The enemies of Port-Royal have attempted to show that St. Cyran and his associates had formed a deep-laid plot for overturning the Roman Catholic faith. From time to time, down to the present day, works have appeared, under the auspices of the Jesuits, in which this charge is reiterated; and the old calumnies against the sect are revived—a periodical trampling on the ashes of the poor Jansenists (after having accomplished their ruin two hundred years ago), which reminds one of nothing so much as the significant grinning and yelling with which the modern Jews celebrate to this day the downfal of Haman the Agagite.[[29]] In one point only could their assailants find room to question their orthodoxy—the supremacy of the pope. Here, certainly, they were led, more from circumstances than from inclination, to lean to the side of the Gallican liberties. But even Jansen himself, after spending a lifetime on his “Augustinus,” and leaving it behind him as a sacred legacy, abandoned himself and his treatise to the judgment of the pope. The following are his words, dictated by him half an hour before his death: “I feel that it will be difficult to alter anything. Yet if the Romish see should wish anything to be altered, I am her obedient son; and to that Church in which I have always lived, even to this bed of death, I will prove obedient. This is my last will.” The same sentiment is expressed by Pascal, in one of his letters. Alas! how sad is the predicament in which the Church of Rome places her conscientious votaries! Both of these excellent men were as firmly persuaded, no doubt, of the faith which they taught, as of the facts which came under their observation; and yet they held themselves bound to cast their religious convictions at the feet of a fellow-mortal, notoriously under the influence of the Jesuits, and professed themselves ready, at a signal from Rome, to renounce what they held as divine truth, and to embrace what they regarded as damnable error! A spectacle more painful and piteous can hardly be imagined than that of such men struggling between the dictates of conscience, and the night-mare of that “strong delusion,” which led them to “believe a lie.”
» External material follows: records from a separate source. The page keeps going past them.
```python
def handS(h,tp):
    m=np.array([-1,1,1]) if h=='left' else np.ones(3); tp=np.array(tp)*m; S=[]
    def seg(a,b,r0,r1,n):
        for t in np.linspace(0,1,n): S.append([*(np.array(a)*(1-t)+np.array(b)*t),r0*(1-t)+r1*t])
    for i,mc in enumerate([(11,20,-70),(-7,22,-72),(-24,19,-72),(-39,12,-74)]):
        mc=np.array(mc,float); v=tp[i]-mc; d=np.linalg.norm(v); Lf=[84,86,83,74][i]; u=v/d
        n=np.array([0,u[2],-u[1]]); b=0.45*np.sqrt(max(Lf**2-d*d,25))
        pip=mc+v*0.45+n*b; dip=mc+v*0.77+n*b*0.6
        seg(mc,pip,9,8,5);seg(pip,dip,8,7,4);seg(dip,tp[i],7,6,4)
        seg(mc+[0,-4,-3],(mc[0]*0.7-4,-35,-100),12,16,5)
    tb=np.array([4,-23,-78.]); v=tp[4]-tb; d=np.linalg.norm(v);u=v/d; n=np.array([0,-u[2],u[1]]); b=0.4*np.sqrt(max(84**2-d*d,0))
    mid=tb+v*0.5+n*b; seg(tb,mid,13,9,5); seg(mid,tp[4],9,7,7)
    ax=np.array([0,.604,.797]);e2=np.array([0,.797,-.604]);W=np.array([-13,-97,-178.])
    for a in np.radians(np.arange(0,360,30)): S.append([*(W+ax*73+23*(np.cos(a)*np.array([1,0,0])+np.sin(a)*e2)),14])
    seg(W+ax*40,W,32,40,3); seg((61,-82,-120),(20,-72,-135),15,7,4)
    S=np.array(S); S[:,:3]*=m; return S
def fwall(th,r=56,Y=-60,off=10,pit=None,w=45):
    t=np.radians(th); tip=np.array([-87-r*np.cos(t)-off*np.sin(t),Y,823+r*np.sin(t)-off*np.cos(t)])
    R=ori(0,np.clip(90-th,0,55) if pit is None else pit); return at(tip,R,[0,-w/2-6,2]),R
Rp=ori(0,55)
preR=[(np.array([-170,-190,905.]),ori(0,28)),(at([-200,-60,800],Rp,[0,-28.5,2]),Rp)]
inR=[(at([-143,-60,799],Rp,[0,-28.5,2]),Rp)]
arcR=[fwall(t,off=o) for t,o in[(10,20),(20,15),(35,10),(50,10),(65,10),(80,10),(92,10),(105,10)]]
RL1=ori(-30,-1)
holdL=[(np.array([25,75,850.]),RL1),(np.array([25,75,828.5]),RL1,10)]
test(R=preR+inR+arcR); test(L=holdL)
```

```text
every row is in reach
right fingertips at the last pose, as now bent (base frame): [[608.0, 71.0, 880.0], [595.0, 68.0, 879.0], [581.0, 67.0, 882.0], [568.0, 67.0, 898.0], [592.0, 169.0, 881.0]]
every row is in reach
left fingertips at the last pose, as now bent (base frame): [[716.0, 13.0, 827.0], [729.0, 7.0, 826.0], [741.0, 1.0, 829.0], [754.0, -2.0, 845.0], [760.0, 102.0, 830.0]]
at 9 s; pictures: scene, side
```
In every feature that distinguished the Port-Royalists, they stood opposed to the Jesuits. In theology they were antipodes—in learning they were rivals. The schools of Port-Royal already eclipsed those of the Jesuits, whose policy it has always been to monopolize education, under the pretext of charity. But the Jansenists might have been allowed to retain their peculiar tenets, had they not touched the idol of every Jesuit, “the glory of the Society,” by supplanting them in the confessional. The priests connected with Port-Royal, from their primitive simplicity of manners and severity of morals, and, above all, from their spiritual Christianity, acquired a popularity which could not fail to give mortal offence to the Society, who then ruled the councils both of the Church and the nation. Nothing less than the annihilation of the whole party would satisfy their vengeful purpose. In this nefarious design they were powerfully aided by Cardinal Richelieu, and by Louis XIV., a prince who, though yet a mere youth, was entirely under Jesuitical influence in matters of religion; and who, having resolved to extirpate Protestantism, could not well endure the existence of a sect within the Church, which seemed to favor the Reformation by exposing the corruptions of the clergy.[[30]]
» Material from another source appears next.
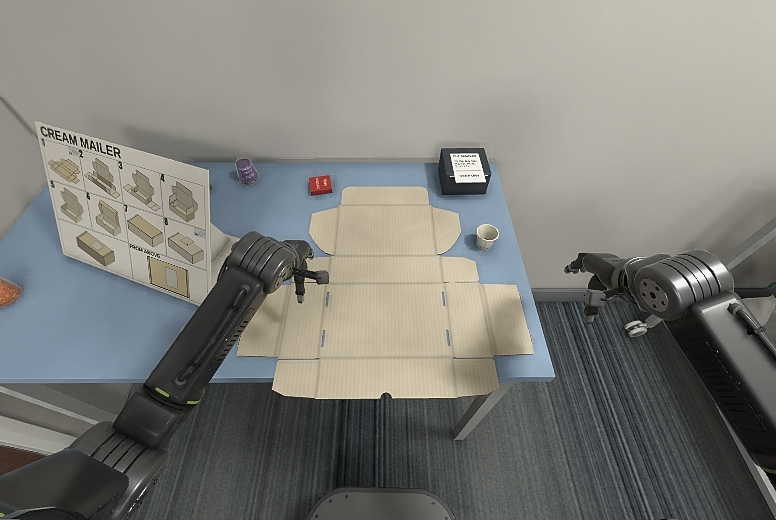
To effect their object, St. Cyran, the leader and ornament of the party, required to be disposed of. He was accused of various articles of heresy; and Cardinal Richelieu at once gratified his party resentment and saved himself the trouble of controversy, by immuring him in the dungeon of Vincennes. In this prison St. Cyran languished for five years, and survived his release only a few months, having died in October, 1643. His place, however, as leader of the Jansenist party, was supplied by one destined to annoy the Jesuits by his controversial talents fully more than his predecessor had done by his apostolic sanctity. Anthony Arnauld may be said to have been born an enemy to the Jesuits. His father, a celebrated lawyer, had distinguished himself for his opposition to the Society, and having engaged in an important law-suit against them, in which he warmly pleaded, in the name of the university, that they should be interdicted from the education of youth, and even expelled from the kingdom. Anthony, who inherited his spirit, was the youngest in a family of twenty children, and was born February 6, 1612.[[31]] Several of them were connected with Port-Royal. His sister, as we have seen, became its abbess; and five other sisters were nuns in that establishment. He is said to have given precocious proof of his polemic turn. Busying himself, when a mere boy, with some papers in his uncle’s library, and being asked what he was about, he replied, “Don’t you see that I am helping you to refute the Hugonots?” This prognostication he certainly verified in after life. He wrote, with almost equal vehemence, against Rome, against the Jesuits, and against the Protestants. He was, for many years, the facile princeps of the party termed Jansenists; and was one of those characters who present to the public an aspect nearly the reverse of the estimate formed of them by their private friends. By the latter he is represented as the best of men, totally free from pride and passion. Judging from his physiognomy, his writings and his life, we would say the natural temper of Arnauld was austere and indomitable. Expelled from the Sorbonne, driven out of France, and hunted from place to place, he continued to fight to the last. On one occasion, wishing his friend Nicole to assist him in a new work, the latter observed, “We are now old, is it not time to rest?” “Rest!” exclaimed Arnauld, “have we not all eternity to rest in?”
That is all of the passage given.